La Tunisie, très faible et sans ligne directrice dans l’affaire de l’immigration subsaharienne, sera le perdant principal. Même si par miracle le RN ne devait pas arriver à Matignon, certains parrains de l’arc social-démocrate, dont Daniel Cohn-Bendit, ont dès hier ouvert la brèche de création de camps d’immigrés subsahariens en Tunisie sous protection de casques bleus (LCI, lundi 10 juin 2024, 21 h). Autrement dit, le long du spectre politique de la droit conservatrice au centre gauche, la Tunisie est envisagée comme un bantoustan, guère plus. Le prix payé pour n’avoir pas fermé sa propre frontière, de l’aveu de l’ancien ministre tunisien de l’intérieur, sera exorbitant pour la Tunisie dans un contexte qui sera marqué par un alignement total des politiques italiennes et françaises.
Plus loin et hors question migratoire, l’arrivée du RN à Matignon, va soulager Poutine et la Russie. Certes Macron restera l’acteur majeur du jeu diplomatique, mais l’expérience des cohabitations françaises depuis 1986, a montré que lorsqu’un président n’était pas adossé à une majorité et à un gouvernement issu de sa famille politique, son action extérieure s’en ressentait.
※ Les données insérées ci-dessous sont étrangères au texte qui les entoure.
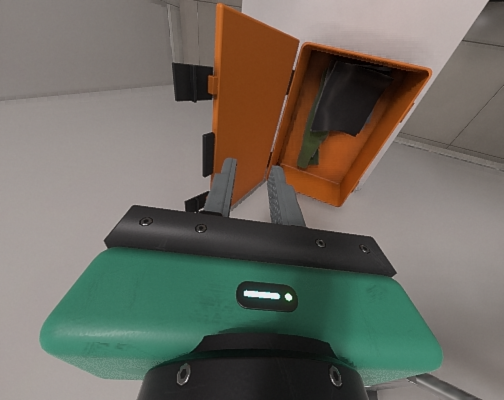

Le naufrage politique de la majorité présidentielle le 9 juin a était attendu, ce n’est nullement une surprise. La dissolution l’est d’avantage, mais elle ne fait qu’anticiper ce qui allait advenir en 2027. L’arrivée du RN à la tête du gouvernement français dans ce contexte précis marqué par la déliquescence de la diplomatie américaine, par la perte d’influence de la France, presque partout, par la montée des périls de la guerre en Europe, réécrit totalement l’équation Est-européenne et méditerranéenne.
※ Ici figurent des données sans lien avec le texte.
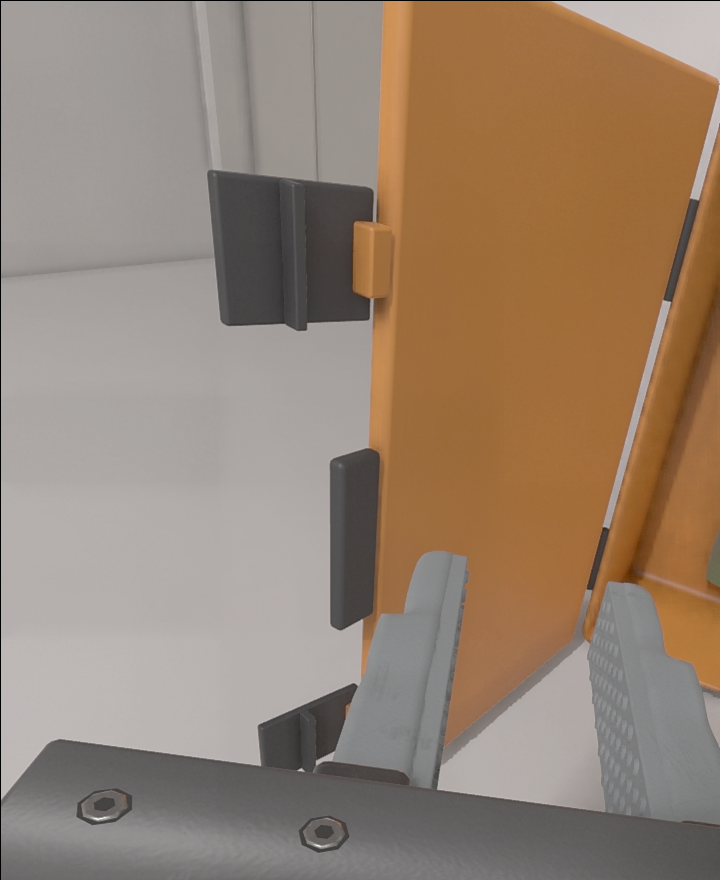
Ce qui est arrivé le 9 juin 2024 c’est aussi, au moins partiellement, une réplique directe des errements militaires et diplomatiques depuis 2011, une des conséquences de la démolition de la Libye, de la Syrie et de la Tunisie dans le cadre du projet démocrate, obamiste/clintonien des funestes printemps. L’Europe et la France de Monsieur Sarkozy avaient participé directement à la destruction des Etats remparts, des Etats tampons avec l’Afrique subsaharienne. En effet, l’immigration submersive, principal aiguillon du vote du 9 juin, est une conséquence directe de la guerre stupide en Libye, une conséquence du soutien américain aux islamistes tunisiens qui ont démoli et appauvri l’Etat tunisien, c’est la conséquence directe de l’action conjointe de Monsieur Hollande et Obama à l’endroit de la Syrie et une conséquence de la bêtise de Madame Merkel ouvrant les frontières allemandes à qui veut entrer en Europe.
Le reflux français d’Afrique depuis quelques années, combiné avec l’éventuel retrait pour des raisons spécifiques à la vision politique du RN favoriseront de façon directe l’arrivée et l’implantation d’autres acteurs à quelques encablures des côtes françaises, susciteraient certainement une réaction américaine de terrain, ce qui augure de tensions à venir au moins dans le bassin occidental de la Méditerranée. Certains se sont réjouis directement de la défaite de Macron, oubliant que leur pays tire sa principale source de devises des envois de la diaspora à l’étranger qui est à 90% localisée en France.
L’inconséquence d’une certaine presse et de pseudo-analystes ne semble pas avoir de limites.